ISTAT is a command-line tool for computing the significance of overlap between two sets of intervals. The paper where we have described the methods and tested ISTAT on multiple examples of simualted and biological datasets is available online:
ISTAT is written in C++. You need a modern C/C++ compiler and CMake 2.8+ installed on your machine before proceeding with the installation and building the project.
- Clone the github repository by running (or you can download and unzip the repo)
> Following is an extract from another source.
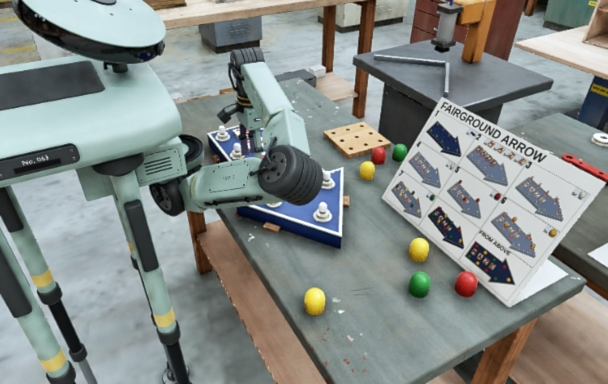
git clone https://github.com/shahab-sarmashghi/ISTAT.git
- Change to the ISTAT directory and make an empty directory
build - Change to
builddirectory and build the project by running
cmake ..
make && make install
- The executable is created and placed in
ISTAT/bin. Change toISTAT/binand run./istatto get discription and usage information. - (Optional) add
ISTAT/binto the system path.
ISTAT gets 6 input arguments:
istat QUERY_INTERVALS_FILE REFERENCE_INTERVALS_FILE CHROMOSOME_SIZES_FILE SCALING_FACTOR OUTPUT_FILE THREADING_MODE
The intervals in QUERY_INTERVALS_FILE and REFERENCE_INTERVALS_FILE should be in bed format, and the intervals should also be sorted based on their start coordinate. An example of two sets of intervals and chromosome sizes are provided in ISTAT/data directory.
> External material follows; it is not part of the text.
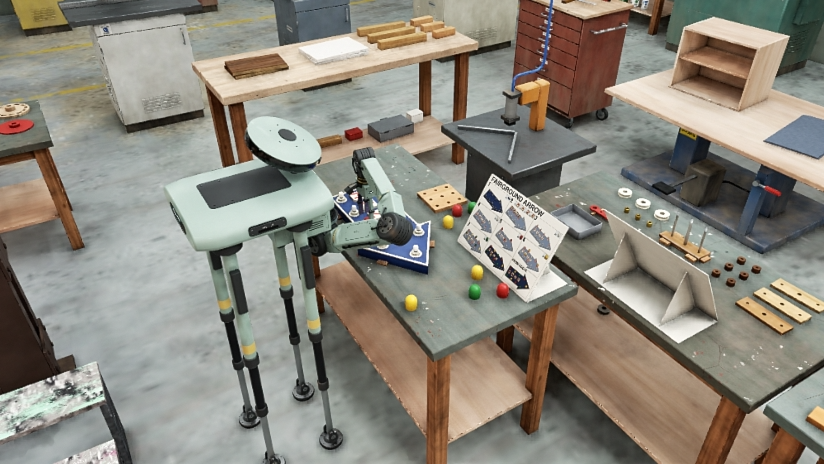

A larger than 1 SCALING_FACTOR can be given as the input to scale down the running time and memory usage for the case that a large number of intervals are considered (set SCALING_FACTOR to 1 for no scaling). Both running time and memory usage scale linearly with the scaling factors. For example, if it takes 10 minutes to run using scaling factor of 1000, it will take about 100 minutes if the scaling factor is reduced to 100. We recommend starting with larger scaling factors (10000 or 1000) to get an estimate of how much time and memory are spent if a smaller scaling factor is used. Based on our experiments, the results are accurate when the scaling factor is the same order of smallest intervals you have in your intervals.
THREADING_MODE argument can be either s for no parallelization, or p to use all available cores. P-value is computed using two methods, DP (dynamic programming) and PB (Poisson binomial), and the summary of results is printed to the standard output. A complete list of p-values (for all possible overlaps) is written to OUTPUT_FILE.
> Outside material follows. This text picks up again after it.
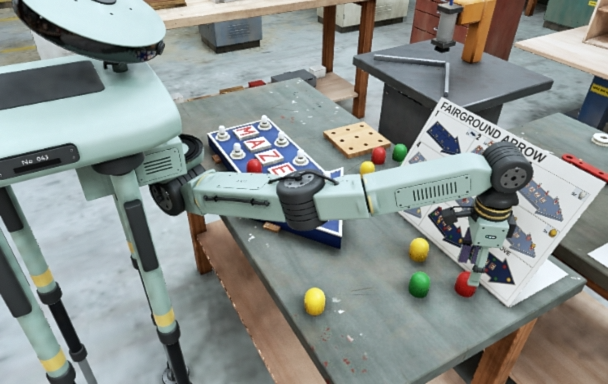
For example, to run ISTAT on the intervals provided in ISTAT/data with scaling factor of 1000 and using parallelization:
istat hirt_chr.txt tcga_chr.txt hg19_chrom_sizes.txt 1000 hirt-1000-pval.txt p
and the following is printed to your standard output:
scale is 1000
Number of query intervals (n) is 116
Number of reference intervals (m) is 101
Overlap is 54
eta is 0.00102011
DP p-value is 8.66247e-06
PB p-value is 2.63722e-10
Here, 54 out of 101 reference intervals are overlapped by query intervals, and the computed p-values using DP and PB methods for the observed overlap are reported. Furthermore, all possible p-values for overlap ranging from 0 to m (number of reference intervals) is written to hirt-1000-pval.txt.